Korea Utara kemungkinan akan menggandakan penguncian, meskipun kegagalan pendekatan “nol-COVID” China menunjukkan bahwa pendekatan itu tidak berhasil melawan varian omicron yang bergerak cepat, kata Leif-Eric Easley, seorang profesor studi internasional di Ewha Seoul. Universitas Wanita.

“Agar Pyongyang secara terbuka mengakui kasus omicron, situasi kesehatan masyarakat harus serius,” kata Easley. “Ini tidak berarti Korea Utara tiba-tiba akan terbuka untuk bantuan kemanusiaan dan mengambil garis yang lebih mendamaikan terhadap Washington dan Seoul. Tetapi audiens domestik rezim Kim mungkin kurang tertarik pada uji coba nuklir atau rudal ketika ancaman mendesak melibatkan virus corona daripada militer asing.”

Klaim bebas virus corona Korea Utara sebelumnya telah dibantah oleh banyak pakar asing. Tetapi pejabat Korea Selatan mengatakan Korea Utara kemungkinan telah menghindari wabah besar, sebagian karena melembagakan kontrol virus yang ketat hampir sejak awal pandemi.

Awal tahun 2020 – sebelum virus corona menyebar ke seluruh dunia – Korea Utara mengambil langkah-langkah keras untuk mencegah virus dan menggambarkannya sebagai masalah “keberadaan nasional.” Itu mengkarantina orang-orang dengan gejala yang menyerupai COVID-19, semuanya kecuali menghentikan lalu lintas dan perdagangan lintas batas selama dua tahun, dan bahkan diyakini telah memerintahkan pasukan untuk menembak di tempat setiap pelanggar yang melintasi perbatasannya.

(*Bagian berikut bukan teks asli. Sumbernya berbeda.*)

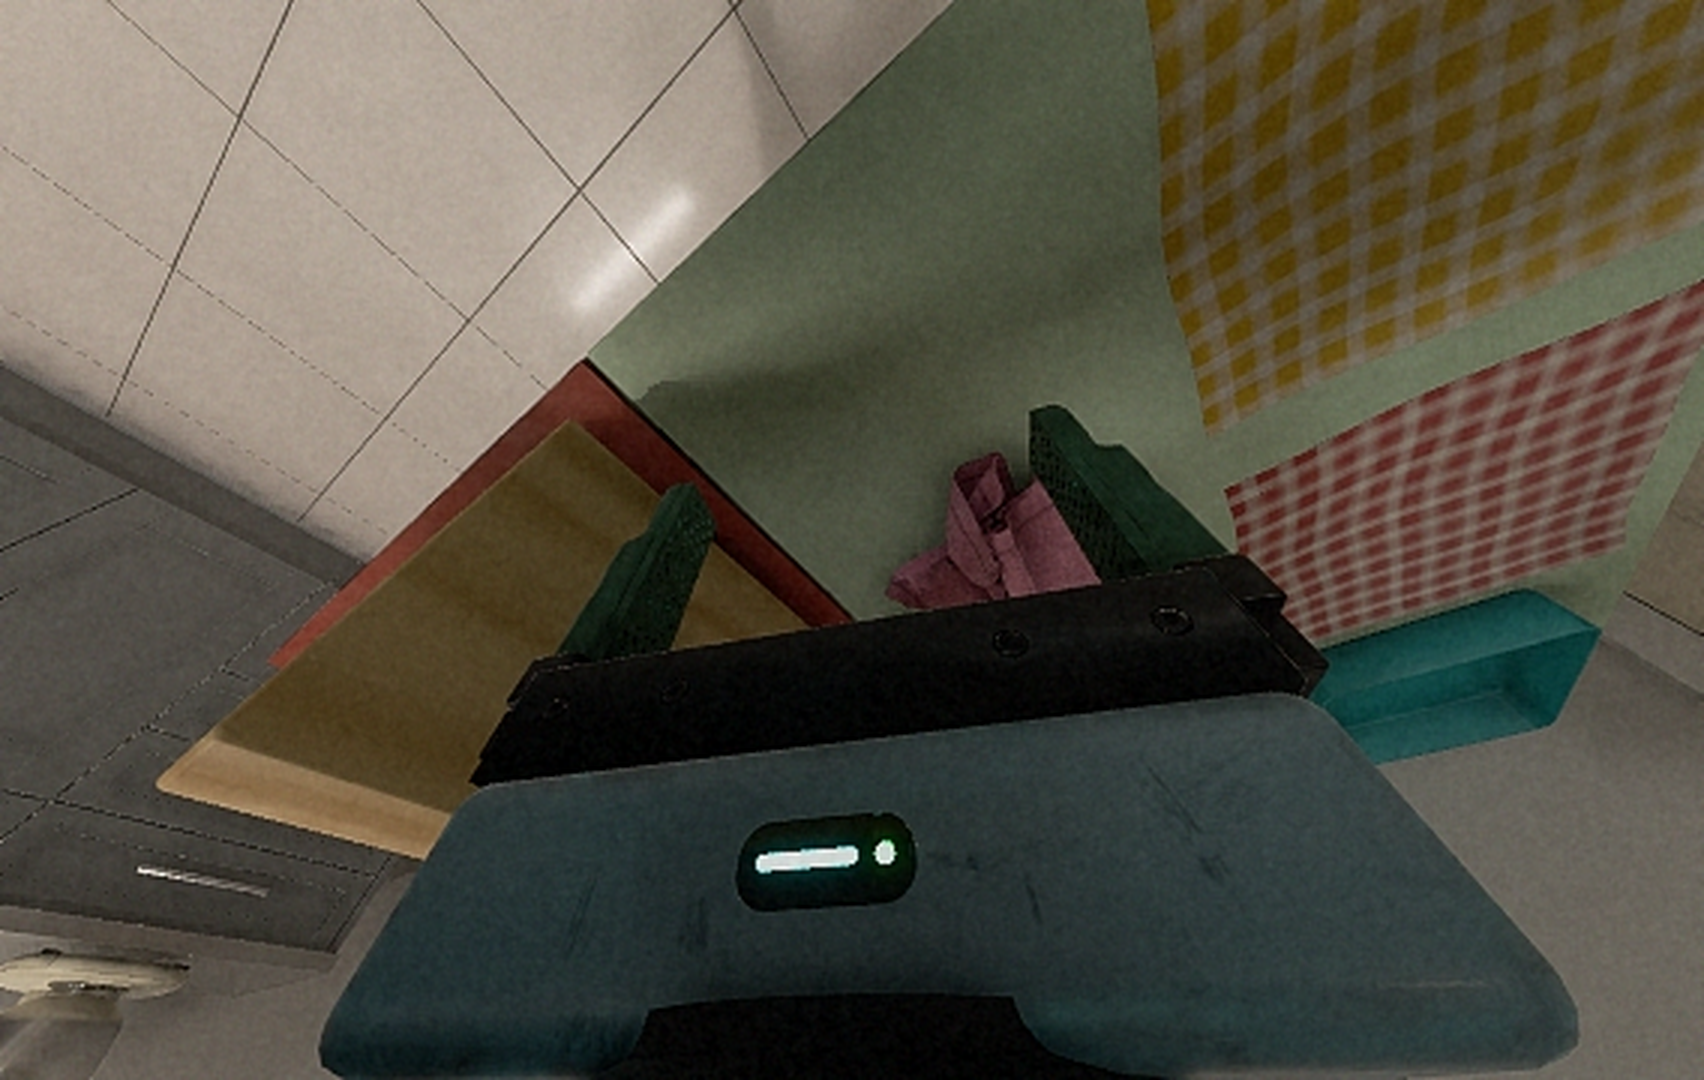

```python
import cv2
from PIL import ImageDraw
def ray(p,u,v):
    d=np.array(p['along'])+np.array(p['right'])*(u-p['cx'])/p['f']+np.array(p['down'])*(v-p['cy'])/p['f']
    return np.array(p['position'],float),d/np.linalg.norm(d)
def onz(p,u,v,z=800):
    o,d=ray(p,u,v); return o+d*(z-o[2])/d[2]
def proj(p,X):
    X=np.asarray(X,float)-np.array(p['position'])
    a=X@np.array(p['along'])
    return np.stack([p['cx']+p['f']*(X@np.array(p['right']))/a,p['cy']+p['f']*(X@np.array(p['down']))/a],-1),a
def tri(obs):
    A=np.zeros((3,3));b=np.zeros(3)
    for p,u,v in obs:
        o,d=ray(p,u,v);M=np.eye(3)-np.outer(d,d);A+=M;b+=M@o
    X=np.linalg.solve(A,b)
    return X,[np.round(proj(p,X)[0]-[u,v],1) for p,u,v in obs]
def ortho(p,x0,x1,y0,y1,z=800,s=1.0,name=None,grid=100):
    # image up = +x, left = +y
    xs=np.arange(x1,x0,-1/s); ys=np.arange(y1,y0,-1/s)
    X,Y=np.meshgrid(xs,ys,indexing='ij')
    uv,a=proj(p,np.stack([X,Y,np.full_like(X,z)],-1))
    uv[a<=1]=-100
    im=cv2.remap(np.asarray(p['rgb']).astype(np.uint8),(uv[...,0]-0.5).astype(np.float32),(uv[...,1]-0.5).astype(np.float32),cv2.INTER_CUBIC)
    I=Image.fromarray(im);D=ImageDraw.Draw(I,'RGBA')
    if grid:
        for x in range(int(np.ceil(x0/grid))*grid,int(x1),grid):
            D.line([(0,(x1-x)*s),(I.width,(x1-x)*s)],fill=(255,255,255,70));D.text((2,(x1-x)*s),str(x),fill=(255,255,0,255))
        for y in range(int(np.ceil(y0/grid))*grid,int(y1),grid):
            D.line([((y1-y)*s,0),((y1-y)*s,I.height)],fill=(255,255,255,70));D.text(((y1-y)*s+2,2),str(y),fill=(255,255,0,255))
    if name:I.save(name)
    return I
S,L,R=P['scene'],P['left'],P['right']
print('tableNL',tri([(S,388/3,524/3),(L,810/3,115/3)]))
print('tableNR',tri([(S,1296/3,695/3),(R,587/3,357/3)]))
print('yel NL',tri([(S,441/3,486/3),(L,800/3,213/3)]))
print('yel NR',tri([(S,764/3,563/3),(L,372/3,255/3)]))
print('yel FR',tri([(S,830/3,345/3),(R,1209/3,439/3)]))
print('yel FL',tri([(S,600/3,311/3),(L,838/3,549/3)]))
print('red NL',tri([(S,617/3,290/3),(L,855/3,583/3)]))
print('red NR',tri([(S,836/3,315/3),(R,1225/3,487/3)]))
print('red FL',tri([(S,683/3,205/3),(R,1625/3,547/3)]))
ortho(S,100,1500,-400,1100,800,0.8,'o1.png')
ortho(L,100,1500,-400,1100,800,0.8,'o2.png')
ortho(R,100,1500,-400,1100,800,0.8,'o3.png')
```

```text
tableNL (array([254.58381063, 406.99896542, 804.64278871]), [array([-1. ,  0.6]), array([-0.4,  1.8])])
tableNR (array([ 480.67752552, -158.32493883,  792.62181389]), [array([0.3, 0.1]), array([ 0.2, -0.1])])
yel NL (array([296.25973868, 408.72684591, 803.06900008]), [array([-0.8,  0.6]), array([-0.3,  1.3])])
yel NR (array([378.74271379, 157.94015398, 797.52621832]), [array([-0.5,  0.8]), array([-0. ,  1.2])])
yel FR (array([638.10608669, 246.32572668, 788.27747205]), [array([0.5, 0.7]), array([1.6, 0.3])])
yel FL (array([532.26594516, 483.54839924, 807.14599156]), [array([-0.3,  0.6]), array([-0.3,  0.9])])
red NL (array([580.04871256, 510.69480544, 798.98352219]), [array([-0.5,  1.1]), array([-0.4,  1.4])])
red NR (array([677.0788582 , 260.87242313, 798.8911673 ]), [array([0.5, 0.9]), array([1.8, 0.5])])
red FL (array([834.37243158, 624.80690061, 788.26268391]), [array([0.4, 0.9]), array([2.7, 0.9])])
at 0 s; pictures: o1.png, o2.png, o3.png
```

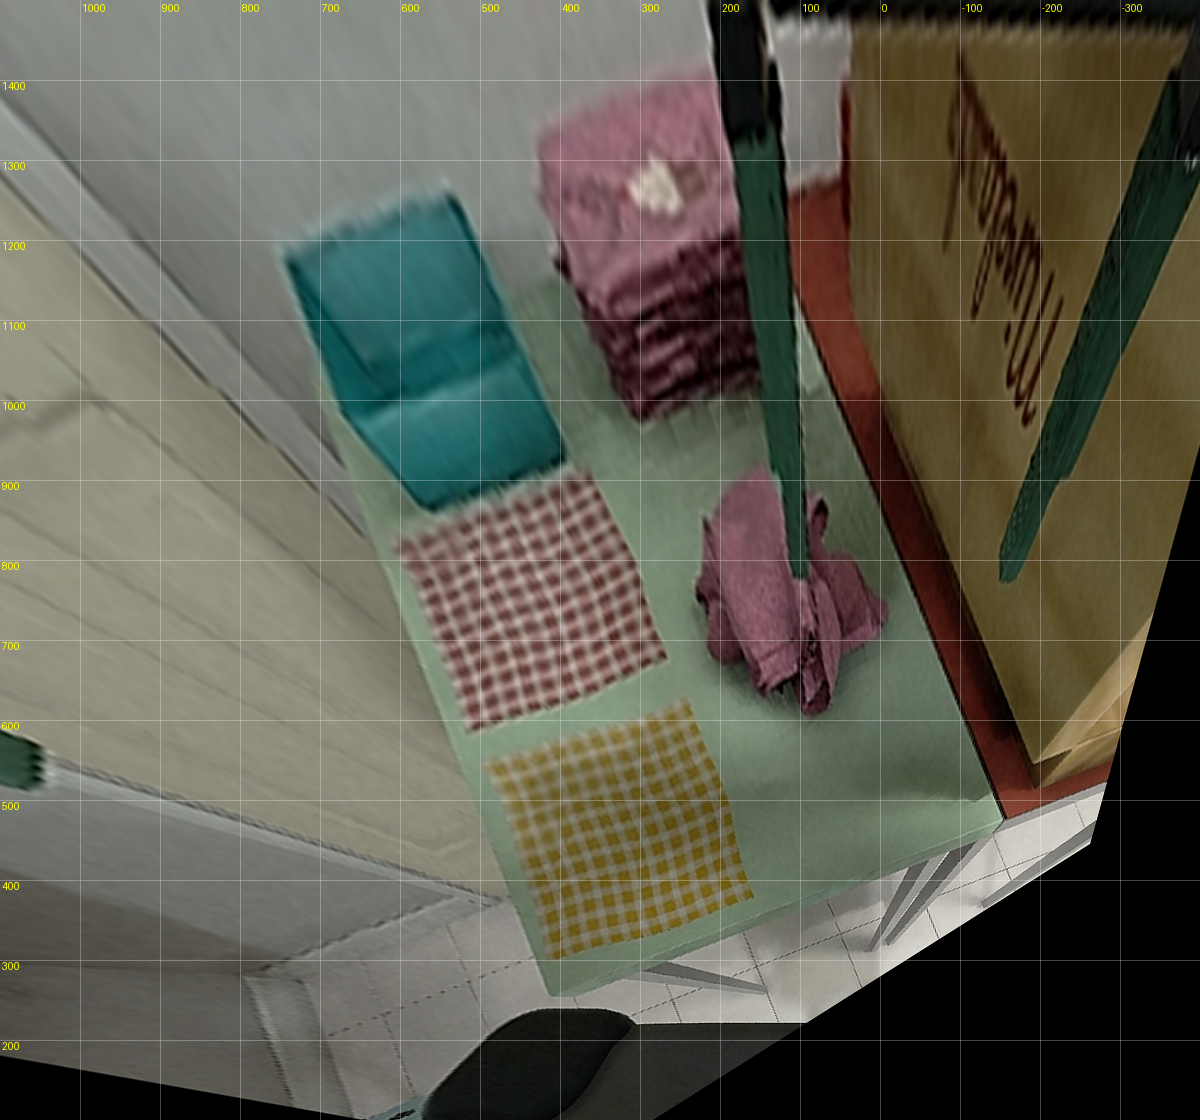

Penutupan perbatasan yang ekstrem semakin mengejutkan ekonomi yang telah rusak oleh salah urus selama beberapa dekade dan sanksi yang dipimpin AS atas program senjata nuklir dan misilnya, mendorong Kim ke momen terberat pemerintahannya sejak ia mengambil alih kekuasaan pada 2011.

Korea Utara telah menjadi salah satu tempat terakhir di dunia tanpa kasus COVID-19 yang diakui setelah virus pertama kali terdeteksi di kota Wuhan di Cina tengah pada akhir 2019 menyebar ke setiap benua termasuk Antartika. Turkmenistan, negara yang sama tertutup dan otoriter di Asia Tengah, telah melaporkan tidak ada kasus ke Organisasi Kesehatan Dunia, meskipun klaimnya juga secara luas diragukan oleh para ahli luar.

Dalam beberapa bulan terakhir, beberapa negara kepulauan Pasifik yang mencegah virus dengan isolasi geografis mereka telah mencatat wabah. Hanya Tuvalu kecil, dengan populasi sekitar 12.000, yang lolos dari virus sejauh ini, sementara beberapa negara lain – Nauru, Mikronesia, dan Kepulauan Marshall – telah menghentikan kasus di perbatasan mereka dan menghindari wabah komunitas.

Wabah Korea Utara terjadi ketika China — sekutu dekat dan mitra dagangnya — memerangi wabah pandemi terbesarnya.

Pada bulan Januari, Korea Utara secara tentatif membuka kembali lalu lintas barang kereta api antara kota perbatasan Sinuiju dan Dandong China untuk pertama kalinya dalam dua tahun, tetapi China menghentikan perdagangan bulan lalu karena wabah di provinsi Liaoning, yang berbatasan dengan Korea Utara.

__

Jurnalis Associated Press Lee Jin-man di Paju, Korea Selatan, Ken Moritsugu di Beijing dan Nick Perry di Wellington, Selandia Baru, berkontribusi pada laporan ini.

Oleh dikarenakan itu diingatkan lagi untuk dapat menyimpan www togel sdy formal lewat web ini secara baik. Agar semakin banyak kesempatan kemenangan sanggup berkunjung kepada diri kami semua. Semoga jadi pembelajaran juga bersama dengan telah diketahui kegunaan privat lain daripada pengeluaran sgp. Supaya dapat segera dicoba oleh para bettor untuk menjadikan pengeluaran sgp sebagai acuan taruhan togel sgp hari ini.